名前も知らずに、彼女は消えてしまった。
明日も会える、そう思ったまま。
「……それ以上凶悪な面をさらしてどうする気だ?」
固まったまま事務仕事をしていた男は、無視できない声に顔をあげた。
想像通りの人物が人のよい顔をしながら近寄ってくるさまに、慌てて腰を上げる。
反乱軍、と言われていた集団は、今では正規軍となった。
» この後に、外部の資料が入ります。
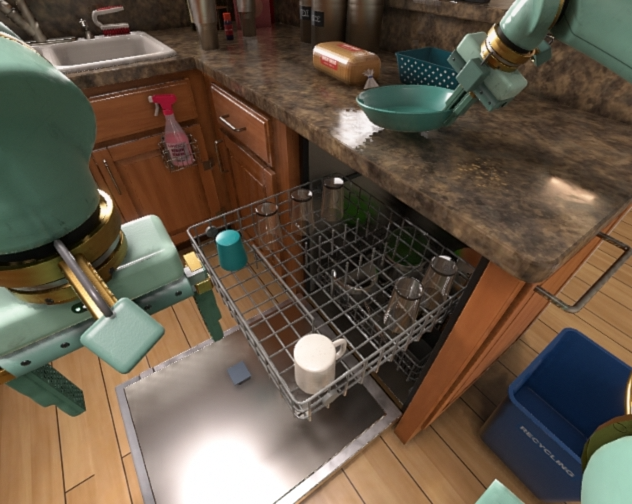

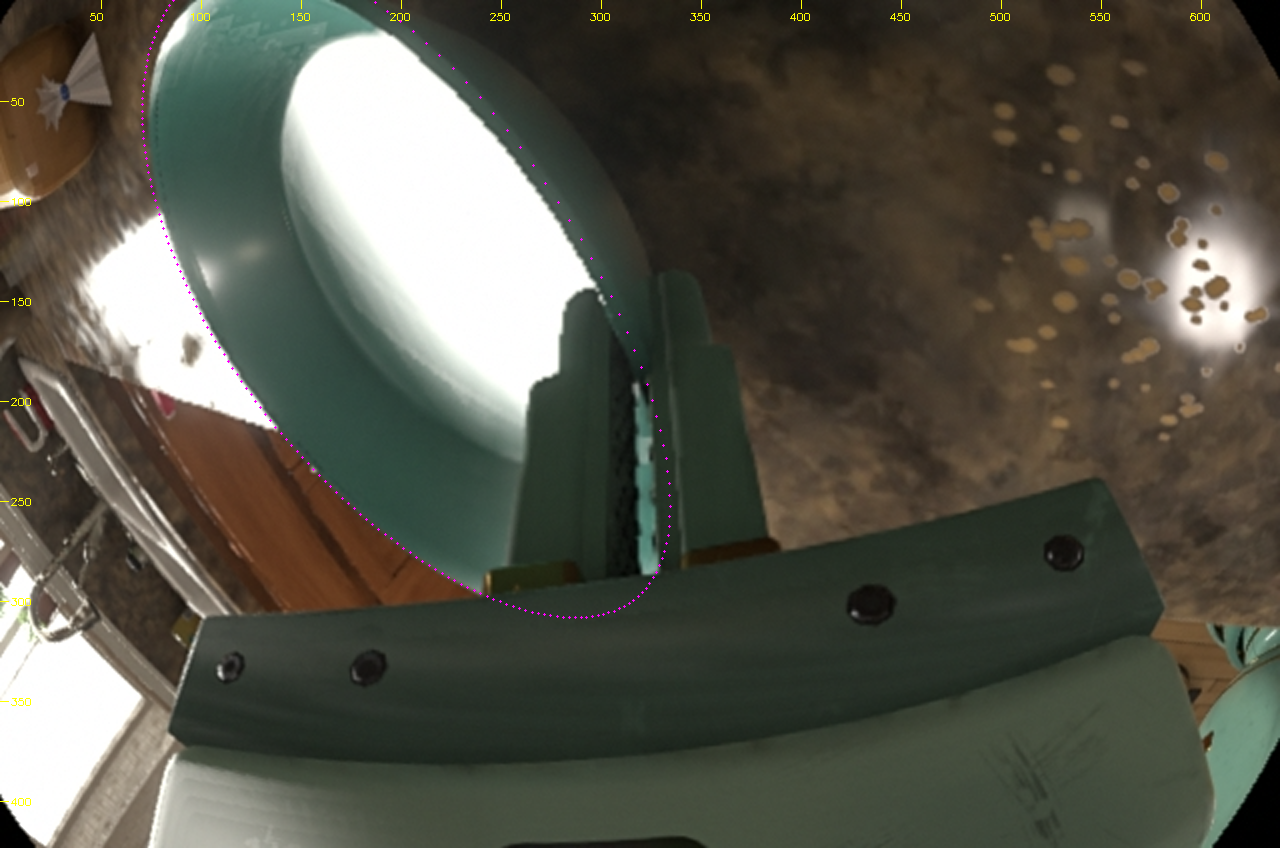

それを率いていた人物は当然この国の中心となった。
下げた頭を、苦笑とともにあげるように促される。
「いいかげん、役職についてはくれぬのか?」
元隊長、今では裏方となり国の再建に努めている男は、渋い顔をする。
命を懸けて仕える、と決めた国王を倒すことに決めたのは自分自身だ。
それを間違った判断だと悔いてはいない。
だが、それでも、と、心の中にしこりを残していることは確かだ。
いつのまにか消え去ってしまった少女の面影とともに。
「私には過ぎたるものですので」
控えめに、だが、頑固な姿勢で拒絶を表す。
彼の周りにいた似たような境遇からたどり着いたものたちは、さっさとそれなりの地位を手に入れ、彼と同じように再建に力を注いでいる。
そういう手段をとったほうが効率がいいことも知っている。
与えられた権力によって、影響を与えられる範囲が違うことも理解している。
だが、男はどこか頑なにそれらを拒否し続けている。
賢い王子から愚王に成り下がってしまった元王をみてきたせい、なのかもしれない。
「困ったな、今日は引き受けてくれねば、帰れぬのだが」
どっかりと腰掛けに根付いた元公爵が笑顔を浮かべる。
「ですが」
「そういえば、調査の結果が出たようだ」
唐突に話の矛先が変えられる。
ひょうひょうと、どこかとらえどころのない風な元公爵が真面目な顔をする。
つられて、男も顔を引き締める。
彼と元公爵の間にある共通の話題は国のこと以外には一つだけだから。
「どこにも、なかった」
「……どこにも?」
「ああ、形跡すら」
ユズリハが忽然と姿を消し、彼の手には髪の毛一本すら残されなかった。
だが、彼のそば近くには確かに彼女は存在していたのだと。
国王が狂っていく一端となってしまった彼女のことは、元公爵も関知している。
あの閉鎖された空間から彼女を助け出したことも知っている。
だが、彼女はまるでいなかったかのように、その痕跡を残すことをよしとはしなかった。
「それでも、覚えていた人はいたようだ。聞き取りでは随分と苦労してきたということがわかったよ」
その過去を何も語らなかった彼女のことを、彼は何も知らない。
誰にも適度な距離で接し、その実誰にも踏み込ませなかった少女。
それは彼に対しても同じことであった。
「調査書の方は手配しておいたが」
「……ありがとう、ございます」
今更知ったところで、彼女が帰ってくるわけではない。
彼女はただ気まぐれに巻き込まれてしまっただけだ。その割には被害は大きく、彼女がこの国のことをどう思っているのかを知ることすら恐ろしい。
――だが。
「で、考えてくれたかね?」
「……ですが」
視線をそらし、大男が縮こまる。
「まあ、悪いようにはしないよ。陳腐な言葉だが、彼女のためにも君の力は必要だ」
「……」
「そして、力を振るうにはそれなりの立場が必要だ」
ようやく視線を合わせれば、元公爵の真剣なまなざしと交差する。
「わかってくれるね」
元公爵は笑顔を残し、殺風景な事務室を去っていった。
男に、少女の調査書を残して。
結局、男は国の要職に名を連ねることとなる。
正確な名すら知らぬ少女に、心を捕らわれたまま。
そして、彼女に対する少しでもの手向けになるように、との思いで。